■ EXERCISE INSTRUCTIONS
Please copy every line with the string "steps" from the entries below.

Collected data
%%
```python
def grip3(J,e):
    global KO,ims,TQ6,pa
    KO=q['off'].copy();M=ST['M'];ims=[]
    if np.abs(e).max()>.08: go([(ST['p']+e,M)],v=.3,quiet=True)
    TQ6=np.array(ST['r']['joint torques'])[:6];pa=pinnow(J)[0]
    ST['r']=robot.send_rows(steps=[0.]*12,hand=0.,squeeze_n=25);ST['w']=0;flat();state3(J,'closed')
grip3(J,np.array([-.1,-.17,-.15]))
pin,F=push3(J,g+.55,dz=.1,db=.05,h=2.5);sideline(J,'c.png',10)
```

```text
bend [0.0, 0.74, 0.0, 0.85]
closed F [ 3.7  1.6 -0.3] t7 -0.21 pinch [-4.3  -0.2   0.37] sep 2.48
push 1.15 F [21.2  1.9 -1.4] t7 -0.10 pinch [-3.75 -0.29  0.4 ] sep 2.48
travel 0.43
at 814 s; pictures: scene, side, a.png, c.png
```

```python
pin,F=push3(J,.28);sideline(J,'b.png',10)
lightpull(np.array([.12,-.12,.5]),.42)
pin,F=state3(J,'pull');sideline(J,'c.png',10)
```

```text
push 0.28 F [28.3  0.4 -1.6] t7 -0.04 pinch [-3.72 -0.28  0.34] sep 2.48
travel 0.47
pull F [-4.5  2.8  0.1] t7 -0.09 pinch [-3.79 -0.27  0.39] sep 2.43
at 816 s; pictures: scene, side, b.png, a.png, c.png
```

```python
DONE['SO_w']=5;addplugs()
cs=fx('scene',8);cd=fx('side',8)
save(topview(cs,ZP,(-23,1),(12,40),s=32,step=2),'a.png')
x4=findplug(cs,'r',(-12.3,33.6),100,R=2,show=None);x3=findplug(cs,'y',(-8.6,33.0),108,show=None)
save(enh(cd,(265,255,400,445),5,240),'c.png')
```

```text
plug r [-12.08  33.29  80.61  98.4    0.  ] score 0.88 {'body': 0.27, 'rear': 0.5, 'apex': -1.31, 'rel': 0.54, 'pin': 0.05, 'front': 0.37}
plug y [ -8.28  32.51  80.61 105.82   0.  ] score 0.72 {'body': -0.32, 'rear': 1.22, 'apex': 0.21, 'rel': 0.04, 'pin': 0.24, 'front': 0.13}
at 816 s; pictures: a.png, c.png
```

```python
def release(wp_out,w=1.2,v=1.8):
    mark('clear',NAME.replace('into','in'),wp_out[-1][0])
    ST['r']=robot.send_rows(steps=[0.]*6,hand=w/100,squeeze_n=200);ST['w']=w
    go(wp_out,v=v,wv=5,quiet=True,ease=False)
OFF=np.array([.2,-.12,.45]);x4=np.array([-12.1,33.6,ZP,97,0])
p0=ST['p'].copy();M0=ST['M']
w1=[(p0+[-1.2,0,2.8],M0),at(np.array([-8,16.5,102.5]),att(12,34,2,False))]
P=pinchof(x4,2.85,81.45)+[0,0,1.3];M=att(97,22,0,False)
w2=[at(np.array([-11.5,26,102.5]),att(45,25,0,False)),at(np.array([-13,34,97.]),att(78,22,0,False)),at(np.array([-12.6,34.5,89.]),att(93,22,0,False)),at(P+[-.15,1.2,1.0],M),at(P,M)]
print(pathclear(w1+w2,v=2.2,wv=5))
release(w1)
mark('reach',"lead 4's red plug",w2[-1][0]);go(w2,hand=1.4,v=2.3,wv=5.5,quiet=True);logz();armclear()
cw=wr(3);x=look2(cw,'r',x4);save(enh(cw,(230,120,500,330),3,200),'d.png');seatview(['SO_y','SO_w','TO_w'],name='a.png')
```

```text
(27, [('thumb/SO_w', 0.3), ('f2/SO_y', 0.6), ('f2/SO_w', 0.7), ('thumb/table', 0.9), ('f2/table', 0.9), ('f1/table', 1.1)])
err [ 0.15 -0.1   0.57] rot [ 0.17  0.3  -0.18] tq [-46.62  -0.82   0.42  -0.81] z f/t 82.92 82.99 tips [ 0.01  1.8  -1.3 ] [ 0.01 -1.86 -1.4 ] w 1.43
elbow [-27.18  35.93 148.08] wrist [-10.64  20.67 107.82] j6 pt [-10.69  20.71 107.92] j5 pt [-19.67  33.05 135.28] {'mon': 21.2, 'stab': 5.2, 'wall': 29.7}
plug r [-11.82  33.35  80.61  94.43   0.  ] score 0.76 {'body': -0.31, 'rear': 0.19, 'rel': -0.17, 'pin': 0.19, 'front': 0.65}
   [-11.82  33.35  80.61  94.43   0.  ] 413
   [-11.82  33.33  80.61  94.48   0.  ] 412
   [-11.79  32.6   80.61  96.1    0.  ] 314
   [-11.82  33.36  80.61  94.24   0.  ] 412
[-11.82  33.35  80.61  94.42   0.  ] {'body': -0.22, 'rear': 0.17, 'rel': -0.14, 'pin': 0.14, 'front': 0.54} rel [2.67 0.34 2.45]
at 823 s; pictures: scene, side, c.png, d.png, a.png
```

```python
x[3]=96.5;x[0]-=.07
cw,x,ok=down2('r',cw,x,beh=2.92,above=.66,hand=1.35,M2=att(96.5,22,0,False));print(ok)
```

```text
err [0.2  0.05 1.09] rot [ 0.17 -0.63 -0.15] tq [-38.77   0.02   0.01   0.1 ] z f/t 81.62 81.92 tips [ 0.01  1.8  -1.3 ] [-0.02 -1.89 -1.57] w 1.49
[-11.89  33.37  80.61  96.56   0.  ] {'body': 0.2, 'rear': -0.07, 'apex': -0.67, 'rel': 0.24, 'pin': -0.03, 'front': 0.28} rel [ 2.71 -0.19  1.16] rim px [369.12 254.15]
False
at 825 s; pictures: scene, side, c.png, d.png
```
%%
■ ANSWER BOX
    ST['r']=robot.send_rows(steps=[0.]*12,hand=0.,squeeze_n=25);ST['w']=0;flat();state3(J,'closed')
    ST['r']=robot.send_rows(steps=[0.]*6,hand=w/100,squeeze_n=200);ST['w']=w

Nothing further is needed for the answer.